Certainly, anyone with children should get a will to assist in establishing guardianship in the event of the death of parents. A will is extremely important for administrative purposes for those spouses and heirs who must deal with property issues such as real estate transfers, business and vehicle transfers, life insurance policies, bank accounts, and income tax purposes. 

Further, anyone who wants to control how their property is disposed of after their death should get a will. Georgia has "default" intestacy rules that will distribute your property for you, if you fail to make a will. Specifically, if a husband fails to provide for his wife in his will, his property can be divided between his wife and his children, even if they are not minors. These rules may or may not be in keeping with your wishes or your spouse's wishes for your property disposition.  


Why would you want a will?

With a will, you control who takes your property. However, keep in mind that a will can not violate public policies. You will be able to choose the executor of your estate, as well. Without a will, Georgia's intestacy statutes may apply allowing your property to go to someone who you may not want to get your property. Further, the court would have the power to appoint an administrator to handle your estate. 
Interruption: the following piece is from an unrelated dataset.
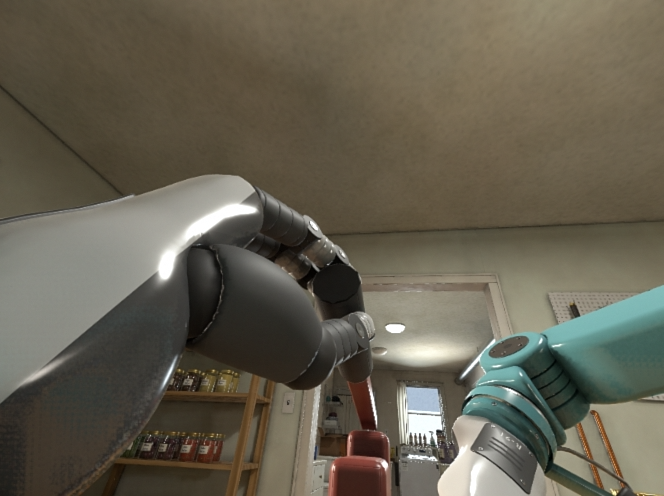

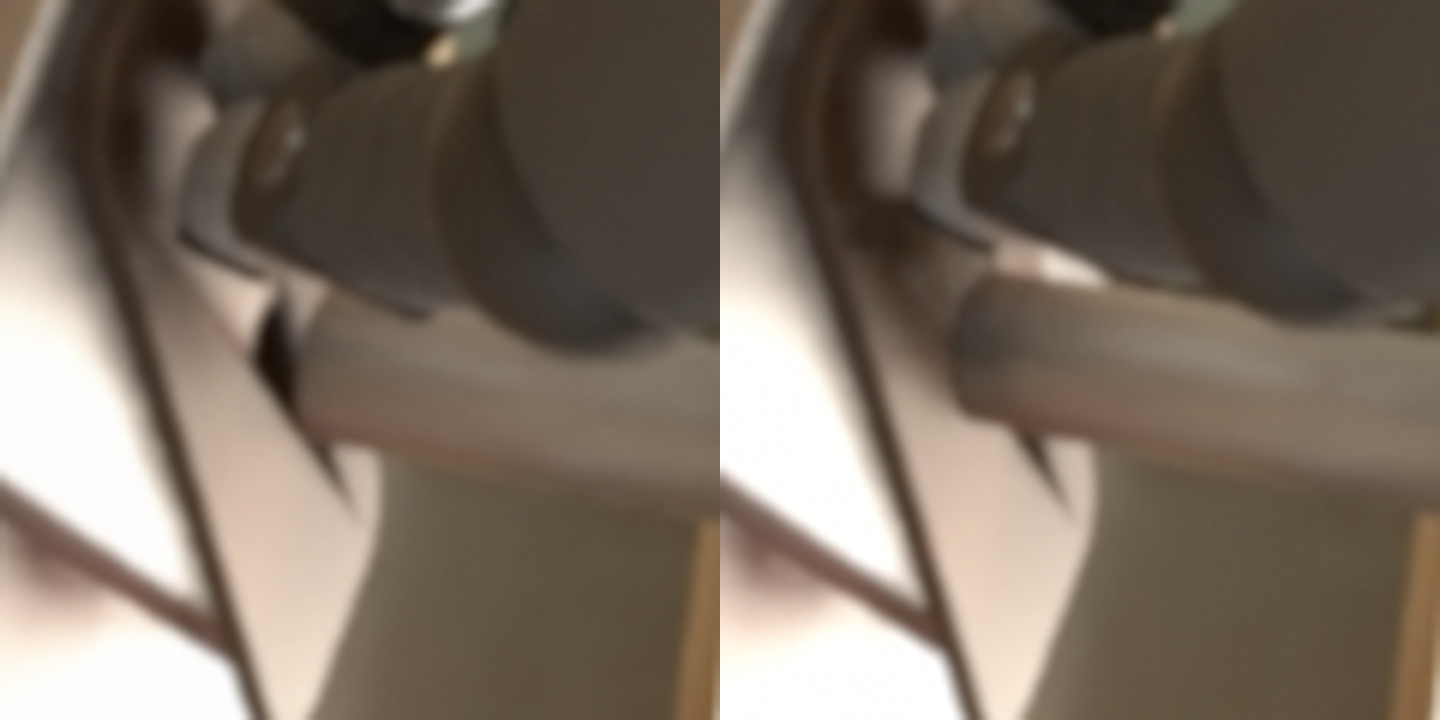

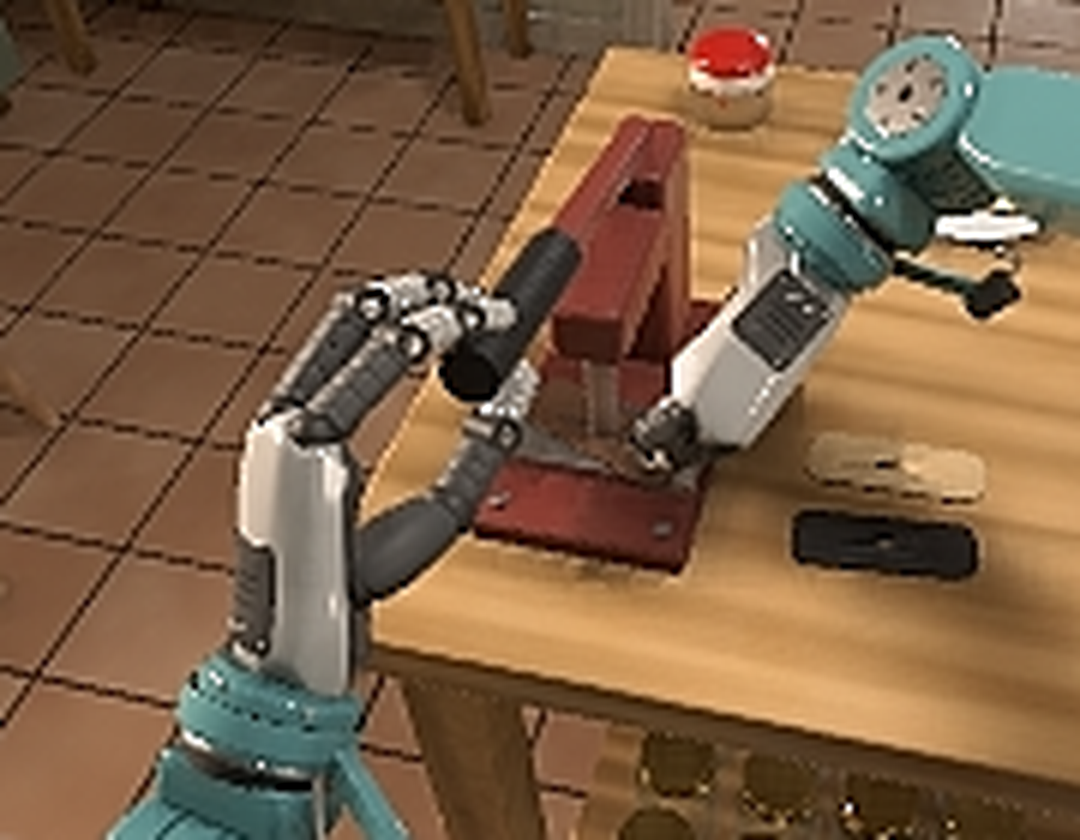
Further, a will can help you plan for the future and may help you avoid some unnecessary expenses, including estate taxes. After death, there is little one can do to avoid estate taxes. A will can help you properly plan your estate to maximize the amount of property your heirs will receive. 

A will can also make probate of the estate faster, easier and cheaper using different techniques such as self proving affidavits, bond waivers, report filing waivers, etc. 

What are the requirements for making a will? 

While in each state the requirements can be different, in Georgia the minimum requirements are:

1. You must be 14 years of age;
2. You must have sufficient clarity of mind to understand the nature of a will and your property; 
3. The will must be in writing;
4. You must sign or acknowledge the will in the presence of at least two witnesses who do not receive property under your will;
5. And these witnesses must sign in your presence. 

Does a will increase the costs of probate? 

No. In Georgia, the costs of probate are extremely reasonable, and making a will can reduce these costs further compared to the costs of intestate estate administration which occurs when you die without any will at all. 

How long is a will valid? 

A will becomes binding at death. Before death, a will can be changed or amended and in fact, should be updated periodically. Depending on the circumstances, the birth or adoption of a child, death of a family member, divorce or marriage and moving to Georgia from out-of-state may change the substance of a will. Therefore, the will should be updated after any of these events. 

It is extremely important to note that a will's terms can not be changed by simply writing something on it or crossing something off of it. If you want to change the terms of your will, you should contact our office for an update or else the entire will may be invalidated. 

Can I make my own will to save money?

Not advisable. Drafting a will and planning your estate involves making decisions requiring professional judgment which can be obtained only by years of training and study. Our firm has many years of experience in handling wills, and can best prepare your estate and will to suit your particular needs. Trying to save money by creating your own will could, and frequently does, result in many problems such as making an invalid will and failing to save probate or administrative costs.